PsycInfo
- Producer: American Psychological Association (United States)
- History: since 1967

Access
- Providers: APA PsycNet and third-party vendors
- Cost: Subscription

Coverage
- Disciplines: Psychology
- Record depth: Index & abstract
- Format coverage: Journal articles, books, dissertations
- Temporal coverage: since 1887
- Geospatial coverage: Worldwide
- Update frequency: Weekly

Print edition
- Print title: Psychological Abstracts
- Print dates: 1927-2006
- ISSN: 0033-2887

Links
- Website: www.apa.org/pubs/databases/psycinfo/index.aspx
- Title list(s): www.apa.org/pubs/databases/psycinfo/coverage.aspx

= PsycInfo =

American psychologic bibliographic database

PsycInfo (formerly stylized PsycINFO) is a database of abstracts of literature in the field of psychology. It is produced by the American Psychological Association and distributed on the association's APA PsycNet and through third-party vendors. It is the electronic version of the defunct Psychological Abstracts. In 2000, it incorporated PsycLIT which had been published on CD-ROM.

PsycInfo contains citations and summaries since 1887 of journal articles, book chapters, books, and dissertations.

== Overview ==
The database, which is updated weekly, contained over 3.5 million records as of October 2013. Approximately 175,000 records were added to the database in 2012.

== Coverage ==
More than 2,540 peer-reviewed journal titles are included in the database, and they make up 78% of the overall content. Journals are included if they are archival, scholarly, peer-reviewed, and regularly published with titles, abstracts, and keywords in English. As of October 2013, over 1,700 journal titles were included in their entirety (i.e. "cover to cover"). Articles were selected for psychological relevance from the remaining titles.

Chapters from authored and edited books make up 11% of database, while entire authored and edited books make up 4% of the database. Books are selected if they are scholarly, professional, or research-based, English-language, published worldwide, and relevant to psychology.

Dissertations are selected from Dissertation Abstracts International (A and B), and make up 10% of database. They are selected on basis of classification in DAI in sections with psychological relevance. The database contains abstracts in dissertation records starting from 1995.
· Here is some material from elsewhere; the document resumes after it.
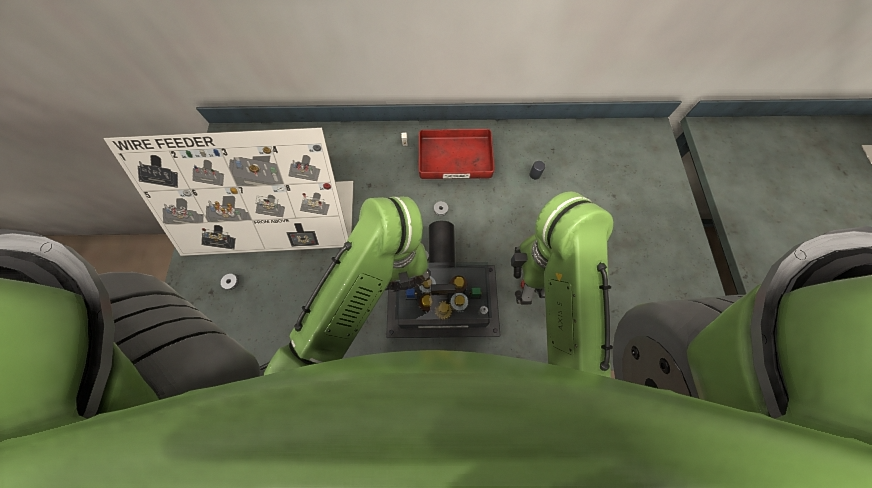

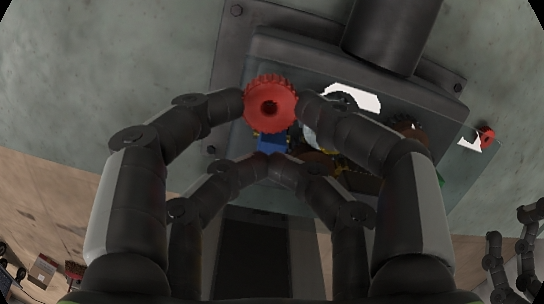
Publications from at least 50 countries are included, with journals in more than 27 languages, and non-English titles in Roman alphabets since 1978.

== Record contents ==
Each record contains a bibliographic citation, abstract, index terms from the Thesaurus of Psychological Index Terms, keywords, classification categories, population information, the geographical location of the research population, and cited references for journal articles, book chapters, and books, mainly since 2001. Records of books include the book's table of contents.

Abstracts are included since 1995, and virtually 100% of records have abstracts (0.007% have no abstracts). For non-dissertation documents added since 1967, 99.2% contain abstracts.
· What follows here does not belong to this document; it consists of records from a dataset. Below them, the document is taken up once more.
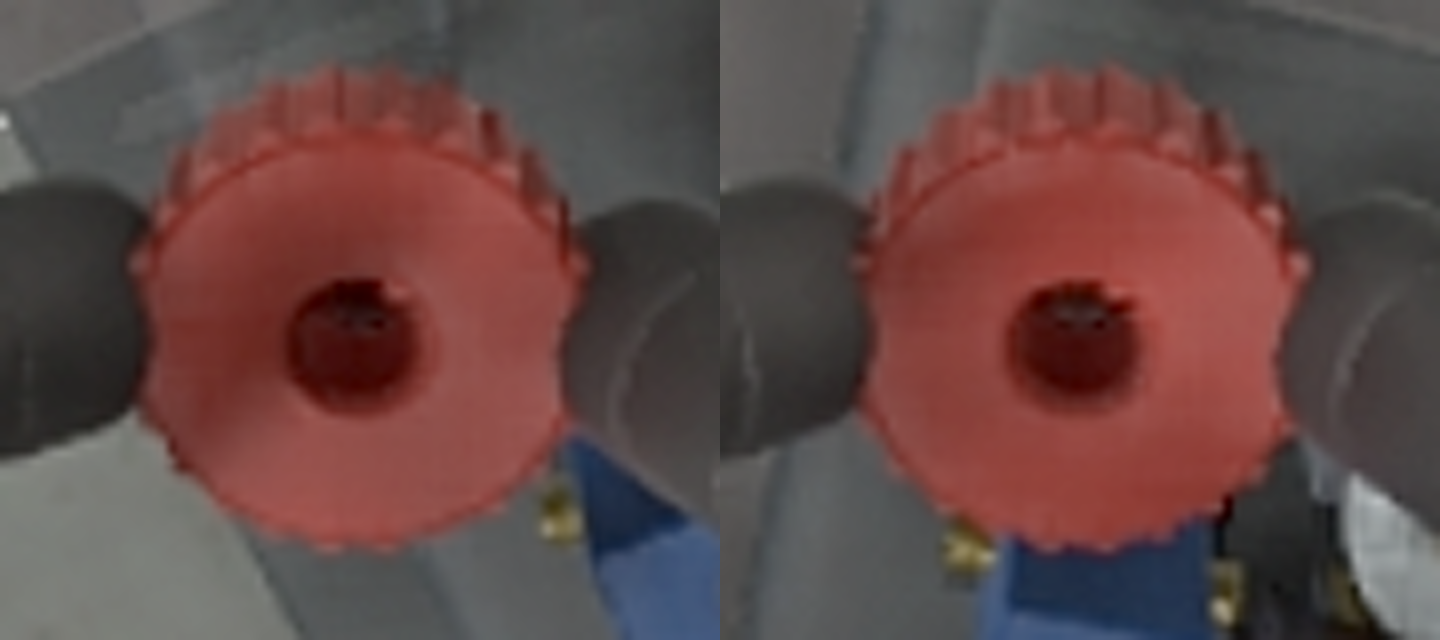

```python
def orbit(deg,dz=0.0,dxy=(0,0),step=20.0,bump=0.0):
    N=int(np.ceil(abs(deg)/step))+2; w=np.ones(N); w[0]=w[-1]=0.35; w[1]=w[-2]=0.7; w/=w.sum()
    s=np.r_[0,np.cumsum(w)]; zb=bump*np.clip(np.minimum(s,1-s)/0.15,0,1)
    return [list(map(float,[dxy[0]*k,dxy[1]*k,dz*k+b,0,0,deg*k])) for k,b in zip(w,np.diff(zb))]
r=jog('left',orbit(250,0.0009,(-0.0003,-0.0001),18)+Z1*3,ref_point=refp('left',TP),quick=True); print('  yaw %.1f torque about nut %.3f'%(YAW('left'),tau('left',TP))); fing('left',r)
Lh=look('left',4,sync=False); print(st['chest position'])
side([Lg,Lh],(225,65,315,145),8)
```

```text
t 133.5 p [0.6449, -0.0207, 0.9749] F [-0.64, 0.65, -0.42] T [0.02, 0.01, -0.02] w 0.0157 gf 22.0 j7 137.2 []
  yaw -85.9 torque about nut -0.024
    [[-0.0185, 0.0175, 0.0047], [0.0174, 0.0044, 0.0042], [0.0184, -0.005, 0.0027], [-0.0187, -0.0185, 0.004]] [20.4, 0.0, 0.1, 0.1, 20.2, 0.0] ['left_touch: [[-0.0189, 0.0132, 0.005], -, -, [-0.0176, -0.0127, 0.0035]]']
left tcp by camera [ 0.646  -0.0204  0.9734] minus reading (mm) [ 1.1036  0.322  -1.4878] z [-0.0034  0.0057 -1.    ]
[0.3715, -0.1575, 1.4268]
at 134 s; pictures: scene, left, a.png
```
The 11th Edition (print) of Thesaurus of Psychological Index Terms was released in July 2007, containing 200 new terms. There are more than 8,400 controlled terms and cross-references, with hierarchical, alphabetical, and subject arrangements. Records are indexed with the most specific term applicable, and major and minor terms assigned, with a maximum of 15 total terms, 5 major terms. The Thesaurus, no longer available in print, is included with all PsycInfo licenses and is updated regularly.
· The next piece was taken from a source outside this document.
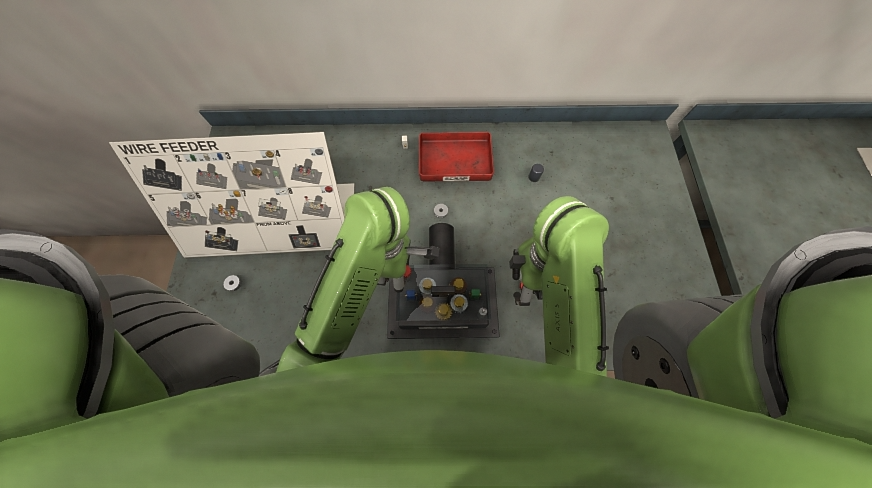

The classification system consists of 22 major categories and 135 subcategories, and a list of codes. Each record is assigned to one or two classifications.

There were more than 57 million cited references in approximately 1.4 million entries for journal articles, books, and book chapters as of October 2013, all in APA-style format.

== Historic records ==
- Sources: Psychological Abstracts 1927–1966; Psychological Bulletin 1921–1926; American Journal of Psychology 1887–1966; All APA journals back to first issue of publication; Psychological Index (1894–1935); citations to English language journals only; Classic Books in Psychology of the 20th Century and the Harvard Book List, 1840–1971
All records published in Psychological Abstracts are now in PsycINFO. There are more than 335,000 historic records in PsycINFO, which differ from 1967–present records

No controlled vocabulary (descriptor) field; index field may contain descriptor terms, but they are not controlled; other indexing fields, such as Age Groups, form/Content are not present; classifications are broad only

== Access and cost ==
As PsycInfo has grown, so has the cost of accessing it. At one time it was free to individuals. As of February 2016 it costs at least $11.95 for 24 hours access. Institutions pay much more, but verified members of those institutions can then access PsycInfo for free. APA members get special pricing. There are also discounted access pricing packages with APA's related databases PsycNet, PsycArticles, PsycExtra, etc.